SPQR, Mary Beard, p. 366
Y Cicerón estaba muerto. Había
cometido el error de denunciar con demasiada contundencia a Marco Antonio, y en
la siguiente ronda de asesinatos en masa que fue la mayor hazaña del triunvirato,
su nombre figuraba entre el de otros cientos de senadores y caballeros en las
temidas listas. En diciembre del año 43 a. C. le enviaron un escuadrón especial
de asalto, que le cortó la cabeza cuando se alejaba en litera de una de sus
propiedades en el campo en un inútil intento por esconderse (inútil en parte porque
uno de los ex esclavos de la familia había informado de su paradero). Fue otra
apoteosis simbólica de la República romana, que se debatió durante siglos. De
hecho, los últimos momentos de Cicerón se reprodujeron una y otra vez en las
escuelas de oratoria de Roma, donde la cuestión de si debería haber suplicado clemencia
a Marco Antonio o (todavía más complicado) haberse ofrecido a destruir todos
sus escritos a cambio de su vida era el tema de debate favorito del programa.

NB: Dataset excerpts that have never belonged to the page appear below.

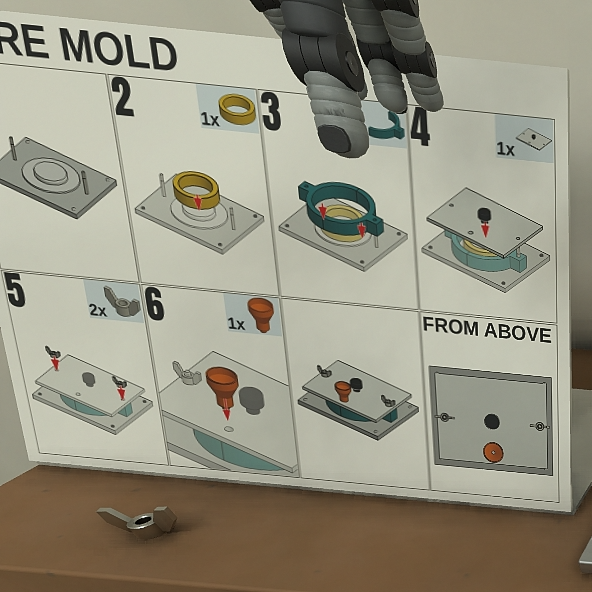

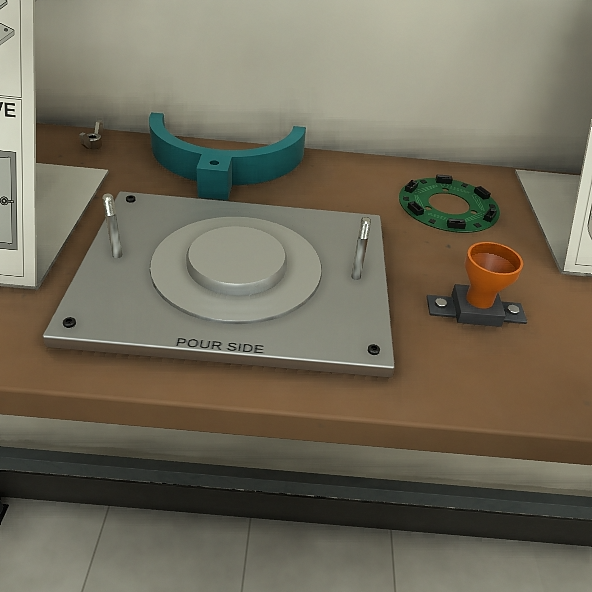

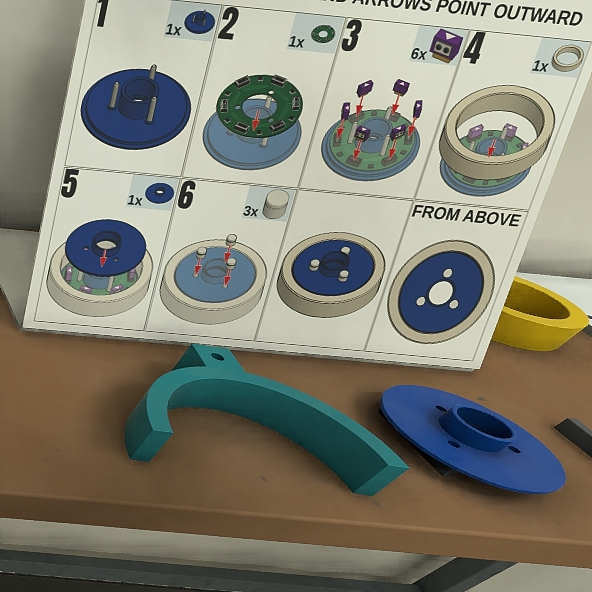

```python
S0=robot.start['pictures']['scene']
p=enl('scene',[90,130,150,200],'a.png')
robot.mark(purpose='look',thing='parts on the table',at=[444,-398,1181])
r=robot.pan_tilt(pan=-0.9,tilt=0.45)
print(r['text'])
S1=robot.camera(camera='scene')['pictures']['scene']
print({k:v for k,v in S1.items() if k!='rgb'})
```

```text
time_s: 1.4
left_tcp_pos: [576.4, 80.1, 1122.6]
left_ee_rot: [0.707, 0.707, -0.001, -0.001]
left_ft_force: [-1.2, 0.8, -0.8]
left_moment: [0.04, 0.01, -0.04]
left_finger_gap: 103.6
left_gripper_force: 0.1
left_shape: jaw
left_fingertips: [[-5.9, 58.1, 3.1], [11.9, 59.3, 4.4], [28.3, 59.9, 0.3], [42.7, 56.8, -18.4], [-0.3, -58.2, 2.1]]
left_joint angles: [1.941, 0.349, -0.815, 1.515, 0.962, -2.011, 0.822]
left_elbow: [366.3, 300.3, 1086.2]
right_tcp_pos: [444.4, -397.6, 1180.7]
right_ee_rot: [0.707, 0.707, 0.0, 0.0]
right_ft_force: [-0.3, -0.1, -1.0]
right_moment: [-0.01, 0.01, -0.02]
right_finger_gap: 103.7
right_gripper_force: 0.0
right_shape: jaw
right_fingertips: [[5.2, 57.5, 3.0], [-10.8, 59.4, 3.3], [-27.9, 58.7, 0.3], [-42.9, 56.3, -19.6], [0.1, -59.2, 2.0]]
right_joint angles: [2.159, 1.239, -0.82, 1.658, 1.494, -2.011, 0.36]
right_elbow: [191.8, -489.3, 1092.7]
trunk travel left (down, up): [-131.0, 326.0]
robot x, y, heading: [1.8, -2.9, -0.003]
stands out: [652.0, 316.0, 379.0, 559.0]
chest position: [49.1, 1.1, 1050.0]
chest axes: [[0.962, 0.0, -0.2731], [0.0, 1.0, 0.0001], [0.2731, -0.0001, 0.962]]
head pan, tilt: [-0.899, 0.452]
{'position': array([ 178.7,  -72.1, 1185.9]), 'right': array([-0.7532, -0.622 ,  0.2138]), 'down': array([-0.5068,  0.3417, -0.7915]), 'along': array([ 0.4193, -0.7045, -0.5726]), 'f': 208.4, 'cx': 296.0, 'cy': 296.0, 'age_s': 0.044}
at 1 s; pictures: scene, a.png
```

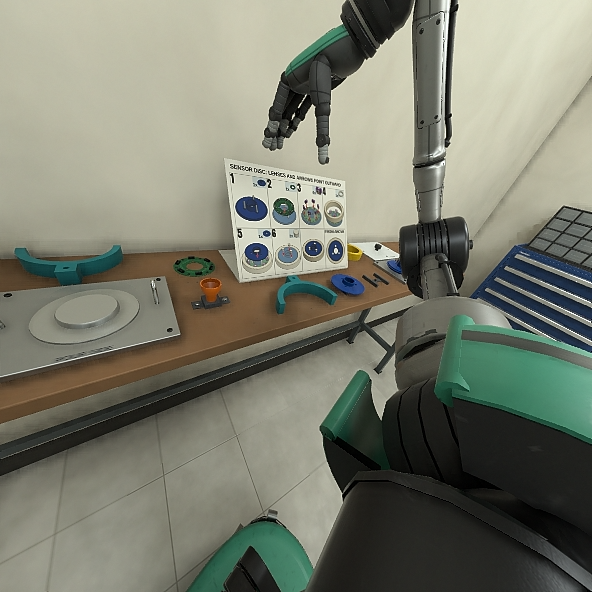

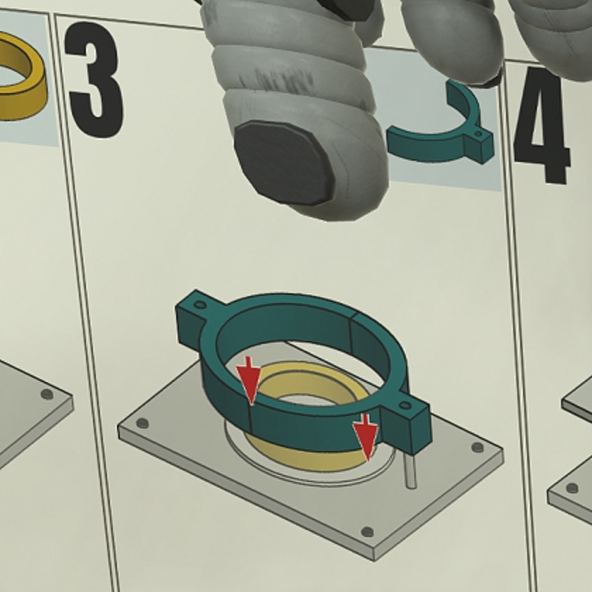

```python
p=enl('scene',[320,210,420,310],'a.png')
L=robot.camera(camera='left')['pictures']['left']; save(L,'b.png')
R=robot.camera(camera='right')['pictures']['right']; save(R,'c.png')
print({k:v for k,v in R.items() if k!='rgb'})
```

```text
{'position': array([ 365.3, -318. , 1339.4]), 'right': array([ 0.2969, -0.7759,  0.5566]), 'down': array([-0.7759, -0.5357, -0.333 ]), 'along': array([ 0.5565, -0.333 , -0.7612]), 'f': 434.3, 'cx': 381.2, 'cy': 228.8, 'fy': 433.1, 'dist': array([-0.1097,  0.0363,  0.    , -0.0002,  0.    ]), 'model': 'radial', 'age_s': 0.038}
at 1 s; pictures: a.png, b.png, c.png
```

En realidad, la secuela fue mucho más sórdida. Su cabeza y mano derecha se
enviaron a Roma y se clavaron en la rostra del foro. Fulvia, la esposa de Marco
Antonio, que antes había estado casada con Clodio, el otro gran enemigo de
Cicerón, acudió a contemplar el trofeo. La historia cuenta que, para su
regodeo, cogió la cabeza, escupió en ella y estiró la lengua y la agujereó una
y otra vez con los alfileres que llevaba en el pelo.